Visa, which is one of the most outstanding businesses on earth has 50% margin, similar to NVIDIA.

They’ve added Visa’s market cap.

Walmart, which sells more than $600 billion worth of products annually.

They’ve added a Walmart and Exxon, the famed oil company.

They’ve added the same market cap as Exxon.

You know, should we keep going?
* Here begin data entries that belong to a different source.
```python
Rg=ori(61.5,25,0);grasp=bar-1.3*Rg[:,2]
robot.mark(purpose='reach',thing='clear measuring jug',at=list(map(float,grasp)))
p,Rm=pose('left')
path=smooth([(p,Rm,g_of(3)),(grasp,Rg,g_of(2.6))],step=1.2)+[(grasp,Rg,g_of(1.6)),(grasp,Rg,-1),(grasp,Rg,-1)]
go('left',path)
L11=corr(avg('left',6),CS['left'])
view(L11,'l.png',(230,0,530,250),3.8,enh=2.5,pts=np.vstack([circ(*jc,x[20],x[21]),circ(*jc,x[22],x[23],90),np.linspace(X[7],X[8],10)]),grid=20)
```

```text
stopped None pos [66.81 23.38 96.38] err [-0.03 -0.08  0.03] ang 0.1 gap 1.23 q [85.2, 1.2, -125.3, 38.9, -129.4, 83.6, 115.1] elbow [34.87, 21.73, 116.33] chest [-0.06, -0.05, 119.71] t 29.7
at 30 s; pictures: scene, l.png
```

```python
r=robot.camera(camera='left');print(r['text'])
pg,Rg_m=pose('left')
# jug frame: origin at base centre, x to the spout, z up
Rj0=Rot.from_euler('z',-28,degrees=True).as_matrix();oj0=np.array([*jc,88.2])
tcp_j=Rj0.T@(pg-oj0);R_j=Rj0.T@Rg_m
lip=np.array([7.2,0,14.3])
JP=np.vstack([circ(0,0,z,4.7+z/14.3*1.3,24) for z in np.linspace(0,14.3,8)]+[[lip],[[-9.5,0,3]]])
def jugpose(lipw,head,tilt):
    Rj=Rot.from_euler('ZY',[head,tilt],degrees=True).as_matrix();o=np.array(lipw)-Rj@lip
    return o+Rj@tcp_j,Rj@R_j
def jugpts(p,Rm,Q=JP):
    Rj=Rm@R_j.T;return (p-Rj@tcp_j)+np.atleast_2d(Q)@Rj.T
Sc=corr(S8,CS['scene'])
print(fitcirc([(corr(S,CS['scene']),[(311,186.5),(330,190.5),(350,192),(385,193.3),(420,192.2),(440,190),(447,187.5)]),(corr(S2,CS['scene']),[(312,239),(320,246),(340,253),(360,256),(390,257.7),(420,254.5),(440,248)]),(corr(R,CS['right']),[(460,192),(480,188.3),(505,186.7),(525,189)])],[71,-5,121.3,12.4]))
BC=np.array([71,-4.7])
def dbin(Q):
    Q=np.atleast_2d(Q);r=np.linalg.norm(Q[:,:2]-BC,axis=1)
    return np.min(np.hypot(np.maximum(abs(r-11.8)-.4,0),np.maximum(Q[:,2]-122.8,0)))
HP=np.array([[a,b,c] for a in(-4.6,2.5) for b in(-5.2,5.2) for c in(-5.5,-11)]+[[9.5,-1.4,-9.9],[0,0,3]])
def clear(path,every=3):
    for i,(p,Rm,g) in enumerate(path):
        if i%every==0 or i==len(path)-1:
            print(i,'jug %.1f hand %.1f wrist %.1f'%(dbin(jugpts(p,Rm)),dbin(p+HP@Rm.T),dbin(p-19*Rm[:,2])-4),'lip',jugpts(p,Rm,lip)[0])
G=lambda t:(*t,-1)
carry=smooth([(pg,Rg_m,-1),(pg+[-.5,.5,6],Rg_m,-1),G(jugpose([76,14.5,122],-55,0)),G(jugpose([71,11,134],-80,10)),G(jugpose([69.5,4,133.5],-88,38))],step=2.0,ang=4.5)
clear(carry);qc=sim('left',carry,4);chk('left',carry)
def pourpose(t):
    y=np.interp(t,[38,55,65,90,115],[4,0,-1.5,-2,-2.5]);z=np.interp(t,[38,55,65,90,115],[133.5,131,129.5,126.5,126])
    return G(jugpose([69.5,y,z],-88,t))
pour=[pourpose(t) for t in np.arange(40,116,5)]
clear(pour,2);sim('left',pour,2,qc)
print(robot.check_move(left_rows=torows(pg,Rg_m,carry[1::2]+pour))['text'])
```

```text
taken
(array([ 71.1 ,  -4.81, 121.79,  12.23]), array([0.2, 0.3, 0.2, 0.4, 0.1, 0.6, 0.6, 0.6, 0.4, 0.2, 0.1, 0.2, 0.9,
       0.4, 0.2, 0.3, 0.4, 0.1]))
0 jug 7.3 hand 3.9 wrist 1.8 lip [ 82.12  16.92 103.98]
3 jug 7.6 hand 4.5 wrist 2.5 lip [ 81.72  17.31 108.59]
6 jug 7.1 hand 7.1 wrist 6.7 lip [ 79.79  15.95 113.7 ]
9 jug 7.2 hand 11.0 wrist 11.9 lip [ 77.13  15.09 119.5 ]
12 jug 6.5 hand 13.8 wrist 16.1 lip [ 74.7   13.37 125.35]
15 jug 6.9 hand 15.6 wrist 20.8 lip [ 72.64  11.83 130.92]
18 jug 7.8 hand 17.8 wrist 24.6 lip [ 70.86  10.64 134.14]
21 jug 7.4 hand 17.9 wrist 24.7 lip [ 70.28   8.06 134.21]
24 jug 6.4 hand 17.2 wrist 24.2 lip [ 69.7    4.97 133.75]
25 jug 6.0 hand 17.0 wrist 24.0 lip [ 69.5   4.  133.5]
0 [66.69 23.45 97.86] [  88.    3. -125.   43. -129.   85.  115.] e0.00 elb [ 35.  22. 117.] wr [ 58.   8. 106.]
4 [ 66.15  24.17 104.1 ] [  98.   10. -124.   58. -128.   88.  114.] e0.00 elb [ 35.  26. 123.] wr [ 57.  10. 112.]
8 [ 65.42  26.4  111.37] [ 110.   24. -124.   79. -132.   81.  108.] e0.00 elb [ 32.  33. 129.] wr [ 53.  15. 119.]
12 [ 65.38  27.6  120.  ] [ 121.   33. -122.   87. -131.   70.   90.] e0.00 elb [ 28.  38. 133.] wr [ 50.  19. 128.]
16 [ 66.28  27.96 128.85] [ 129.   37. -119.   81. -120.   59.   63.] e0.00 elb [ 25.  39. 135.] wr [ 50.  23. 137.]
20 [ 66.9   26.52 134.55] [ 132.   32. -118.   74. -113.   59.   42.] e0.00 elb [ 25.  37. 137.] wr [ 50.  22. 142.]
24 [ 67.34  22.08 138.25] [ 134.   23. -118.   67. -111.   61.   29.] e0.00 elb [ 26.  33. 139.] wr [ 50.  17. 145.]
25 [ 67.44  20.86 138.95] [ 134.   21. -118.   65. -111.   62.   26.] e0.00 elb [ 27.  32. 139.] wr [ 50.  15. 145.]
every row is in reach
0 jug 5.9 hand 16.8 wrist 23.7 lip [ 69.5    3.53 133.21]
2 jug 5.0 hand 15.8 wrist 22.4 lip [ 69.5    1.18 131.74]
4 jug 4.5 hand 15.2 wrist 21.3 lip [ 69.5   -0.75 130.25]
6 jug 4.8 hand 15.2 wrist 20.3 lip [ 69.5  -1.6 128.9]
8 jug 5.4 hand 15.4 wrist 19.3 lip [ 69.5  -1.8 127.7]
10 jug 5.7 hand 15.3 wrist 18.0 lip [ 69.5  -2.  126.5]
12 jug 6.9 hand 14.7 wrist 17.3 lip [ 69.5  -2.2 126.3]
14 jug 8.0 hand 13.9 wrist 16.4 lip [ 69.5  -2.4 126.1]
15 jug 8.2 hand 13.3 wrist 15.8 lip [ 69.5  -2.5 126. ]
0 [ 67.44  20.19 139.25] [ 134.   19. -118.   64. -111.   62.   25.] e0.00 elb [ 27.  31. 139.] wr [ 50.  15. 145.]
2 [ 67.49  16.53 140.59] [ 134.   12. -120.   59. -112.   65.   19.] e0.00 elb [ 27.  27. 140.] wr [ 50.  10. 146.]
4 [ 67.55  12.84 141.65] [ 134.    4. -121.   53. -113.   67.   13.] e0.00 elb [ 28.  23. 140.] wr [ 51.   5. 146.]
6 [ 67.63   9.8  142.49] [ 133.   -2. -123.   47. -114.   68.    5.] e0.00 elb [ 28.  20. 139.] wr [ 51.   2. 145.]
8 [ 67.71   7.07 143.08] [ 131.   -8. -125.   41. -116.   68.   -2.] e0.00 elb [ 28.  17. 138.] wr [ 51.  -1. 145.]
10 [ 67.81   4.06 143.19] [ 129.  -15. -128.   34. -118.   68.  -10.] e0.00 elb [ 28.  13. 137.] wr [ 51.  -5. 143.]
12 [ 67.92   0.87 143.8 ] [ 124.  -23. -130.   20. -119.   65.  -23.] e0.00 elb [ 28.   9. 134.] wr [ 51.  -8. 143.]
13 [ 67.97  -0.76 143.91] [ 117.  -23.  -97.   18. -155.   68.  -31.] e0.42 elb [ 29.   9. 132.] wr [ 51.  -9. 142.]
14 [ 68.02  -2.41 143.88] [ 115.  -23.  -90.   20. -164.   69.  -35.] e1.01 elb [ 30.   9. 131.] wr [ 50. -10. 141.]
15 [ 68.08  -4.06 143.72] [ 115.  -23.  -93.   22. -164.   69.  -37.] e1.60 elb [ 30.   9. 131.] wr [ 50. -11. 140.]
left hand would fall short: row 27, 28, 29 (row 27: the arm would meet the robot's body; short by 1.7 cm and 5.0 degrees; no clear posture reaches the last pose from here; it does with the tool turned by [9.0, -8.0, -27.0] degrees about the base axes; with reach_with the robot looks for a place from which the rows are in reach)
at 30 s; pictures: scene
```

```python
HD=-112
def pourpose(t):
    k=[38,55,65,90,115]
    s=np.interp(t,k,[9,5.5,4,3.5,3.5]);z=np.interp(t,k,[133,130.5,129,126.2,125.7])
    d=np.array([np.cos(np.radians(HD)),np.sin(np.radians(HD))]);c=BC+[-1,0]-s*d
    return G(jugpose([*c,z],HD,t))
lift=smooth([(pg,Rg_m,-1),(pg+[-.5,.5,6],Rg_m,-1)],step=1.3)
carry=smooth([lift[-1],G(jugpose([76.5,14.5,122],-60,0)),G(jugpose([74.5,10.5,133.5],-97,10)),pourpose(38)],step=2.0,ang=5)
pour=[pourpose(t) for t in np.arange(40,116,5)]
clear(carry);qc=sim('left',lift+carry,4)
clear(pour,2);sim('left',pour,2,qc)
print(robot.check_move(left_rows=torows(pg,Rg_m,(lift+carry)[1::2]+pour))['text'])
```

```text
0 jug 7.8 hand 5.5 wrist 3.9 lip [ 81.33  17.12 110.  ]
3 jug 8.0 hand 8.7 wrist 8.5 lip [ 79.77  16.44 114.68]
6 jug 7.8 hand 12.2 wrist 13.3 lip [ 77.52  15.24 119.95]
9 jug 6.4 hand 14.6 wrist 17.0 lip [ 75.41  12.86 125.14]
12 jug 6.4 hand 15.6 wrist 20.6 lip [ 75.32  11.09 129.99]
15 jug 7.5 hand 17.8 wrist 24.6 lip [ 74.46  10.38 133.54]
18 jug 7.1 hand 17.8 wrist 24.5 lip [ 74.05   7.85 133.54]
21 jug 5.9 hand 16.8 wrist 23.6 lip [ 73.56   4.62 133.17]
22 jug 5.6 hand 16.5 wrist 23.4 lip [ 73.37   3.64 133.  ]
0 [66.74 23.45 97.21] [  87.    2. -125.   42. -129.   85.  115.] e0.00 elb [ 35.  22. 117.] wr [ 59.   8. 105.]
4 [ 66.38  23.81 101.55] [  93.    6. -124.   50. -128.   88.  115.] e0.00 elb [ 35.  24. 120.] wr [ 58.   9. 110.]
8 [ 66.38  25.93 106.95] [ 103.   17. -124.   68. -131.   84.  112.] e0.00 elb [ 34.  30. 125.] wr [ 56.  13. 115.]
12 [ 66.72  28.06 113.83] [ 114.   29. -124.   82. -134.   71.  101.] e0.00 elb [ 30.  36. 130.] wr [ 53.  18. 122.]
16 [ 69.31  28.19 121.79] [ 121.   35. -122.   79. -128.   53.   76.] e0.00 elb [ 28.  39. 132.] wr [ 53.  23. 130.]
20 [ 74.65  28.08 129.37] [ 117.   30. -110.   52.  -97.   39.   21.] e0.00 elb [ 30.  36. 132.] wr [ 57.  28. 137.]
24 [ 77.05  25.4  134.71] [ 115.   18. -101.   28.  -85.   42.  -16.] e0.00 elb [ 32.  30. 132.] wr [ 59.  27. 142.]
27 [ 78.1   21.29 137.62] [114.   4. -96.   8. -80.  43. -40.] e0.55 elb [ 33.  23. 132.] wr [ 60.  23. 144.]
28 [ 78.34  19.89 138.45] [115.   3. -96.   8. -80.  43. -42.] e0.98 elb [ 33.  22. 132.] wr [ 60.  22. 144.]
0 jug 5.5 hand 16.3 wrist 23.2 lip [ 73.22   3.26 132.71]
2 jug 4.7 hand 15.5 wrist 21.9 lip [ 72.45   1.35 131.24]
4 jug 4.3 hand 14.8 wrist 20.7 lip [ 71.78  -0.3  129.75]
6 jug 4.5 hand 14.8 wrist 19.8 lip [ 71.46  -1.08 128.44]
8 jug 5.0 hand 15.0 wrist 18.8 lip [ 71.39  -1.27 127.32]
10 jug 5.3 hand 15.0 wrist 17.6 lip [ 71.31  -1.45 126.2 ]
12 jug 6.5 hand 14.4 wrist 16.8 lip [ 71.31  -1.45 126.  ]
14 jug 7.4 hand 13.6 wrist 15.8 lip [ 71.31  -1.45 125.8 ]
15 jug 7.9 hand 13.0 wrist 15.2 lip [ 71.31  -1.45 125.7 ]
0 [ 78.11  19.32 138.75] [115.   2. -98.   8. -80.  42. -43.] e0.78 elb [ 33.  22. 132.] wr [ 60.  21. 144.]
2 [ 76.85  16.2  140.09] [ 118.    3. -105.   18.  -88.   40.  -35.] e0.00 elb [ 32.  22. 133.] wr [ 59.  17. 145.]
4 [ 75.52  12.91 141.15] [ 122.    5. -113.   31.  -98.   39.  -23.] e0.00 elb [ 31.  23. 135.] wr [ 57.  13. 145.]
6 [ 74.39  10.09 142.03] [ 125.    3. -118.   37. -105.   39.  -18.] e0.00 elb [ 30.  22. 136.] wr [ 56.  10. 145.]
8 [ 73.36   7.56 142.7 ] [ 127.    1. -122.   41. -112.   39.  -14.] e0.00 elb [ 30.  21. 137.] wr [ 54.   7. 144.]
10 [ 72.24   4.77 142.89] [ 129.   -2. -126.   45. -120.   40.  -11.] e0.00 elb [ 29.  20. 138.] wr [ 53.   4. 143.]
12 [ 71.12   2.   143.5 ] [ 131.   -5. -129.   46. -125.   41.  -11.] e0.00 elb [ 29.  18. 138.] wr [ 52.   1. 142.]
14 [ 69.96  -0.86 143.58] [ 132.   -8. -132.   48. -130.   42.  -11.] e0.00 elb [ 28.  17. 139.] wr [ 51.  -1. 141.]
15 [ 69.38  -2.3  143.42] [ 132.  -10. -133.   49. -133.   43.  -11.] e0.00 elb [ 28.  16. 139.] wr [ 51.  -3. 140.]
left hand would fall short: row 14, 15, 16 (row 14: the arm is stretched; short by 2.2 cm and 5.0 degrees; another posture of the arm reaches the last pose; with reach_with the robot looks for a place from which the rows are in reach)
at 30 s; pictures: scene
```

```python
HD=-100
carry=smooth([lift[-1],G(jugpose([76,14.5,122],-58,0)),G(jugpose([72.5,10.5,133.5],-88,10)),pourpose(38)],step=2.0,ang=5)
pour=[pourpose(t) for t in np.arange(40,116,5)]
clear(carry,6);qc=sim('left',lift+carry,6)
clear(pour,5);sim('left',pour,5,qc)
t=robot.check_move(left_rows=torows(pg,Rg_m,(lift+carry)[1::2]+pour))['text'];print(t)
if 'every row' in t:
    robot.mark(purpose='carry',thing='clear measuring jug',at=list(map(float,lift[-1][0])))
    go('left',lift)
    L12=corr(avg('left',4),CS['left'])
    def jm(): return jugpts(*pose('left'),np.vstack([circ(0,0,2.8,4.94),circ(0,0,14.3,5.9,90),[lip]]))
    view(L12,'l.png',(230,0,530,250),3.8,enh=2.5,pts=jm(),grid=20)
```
I could keep going.

We could Mastercard, United Health, ASML, which is another company that’s rallied to really incredible valuations, but people get the point.

I mean, you know, NVIDIA has added to its market cap in a single day the same value as some of the greatest, most profitable, most durable companies on earth.

It is truly remarkable when you put it against the side.

I mean, Exxon alone just blows me away.

I mean, this is one of the oldest companies that is in the S&P 500s.

I believe it is also one of the most profitable.

It’s one of the largest employers in the US, and NVIDIA added it in 24 hours to its market cap.

Absolutely stunning.

Yeah, and the big question here is what was so spectacular in NVIDIA’s earnings?

Because as you know, this can’t just be a stock split because that doesn’t fundamentally create value in itself.

And here’s my bet and what’s really driving this outsized reaction.

Right now, there are two key questions for Wall Street.

What are NVIDIA’s earnings this year?

And what are they going to be next year?

How much will this momentum continue forward?

How big can this cycle get?

Is demand so high for NVIDIA’s current generation of chips that they won’t be able to keep growing it as well into the next generation?

Are they going to keep going?

So right now Wall Street’s now up to $27 in EPS in the current year, which I believe is still too low.

I believe that will be going over $30.

We look ahead to the next year, the number is now, can NVIDIA hit $40 per share?

I believe that’s more or less what you’re looking at, how the market is valuing this company right now, because NVIDIA, if it’s trading for less than $1,200 per share, divide by that $40 in next year’s EPS, that’s still less than 30 times forward earnings for a company that might be at the forefront of a trend that, let’s face it, no one’s gotten a handle on how big it can be.

And many will argue NVIDIA right now is at a cyclical peak, I should say, and that may prove true.

But again, here’s the thing.

AI sales are still growing.

And until there seems to be an abatement in demand or NVIDIA doesn’t exceed expectations, I don’t think you can see this stock trade for a ratio of less than something like 30 times the next year’s earnings, especially in an environment where every other big tech company is trying out those same multiples.

So long story short, I believe that’s the reason NVIDIA is trading so strongly after earnings because it’s one more event that keeps raising the ante on how much they can earn next year.

And with them earning this amount next year, they’re not going to trade lower than their big tech peers.

Eric, I think this is such a wonderful point.

You know, so many people, myself included, are looking at the split announcement here as driving this growth when really what they should be looking at.

And we need to remember the markets are forward-looking.

They are going to be valuing NVIDIA based on what happens next year and the years after.

So the split, it might be a sign of business confidence, but people aren’t actually sending shares higher because of that announcement.

They’re looking for their forward-looking, which is what markets are, and they’re valuing NVIDIA as the most critical picks and shovel play for what might be the greatest technology we’ve ever seen.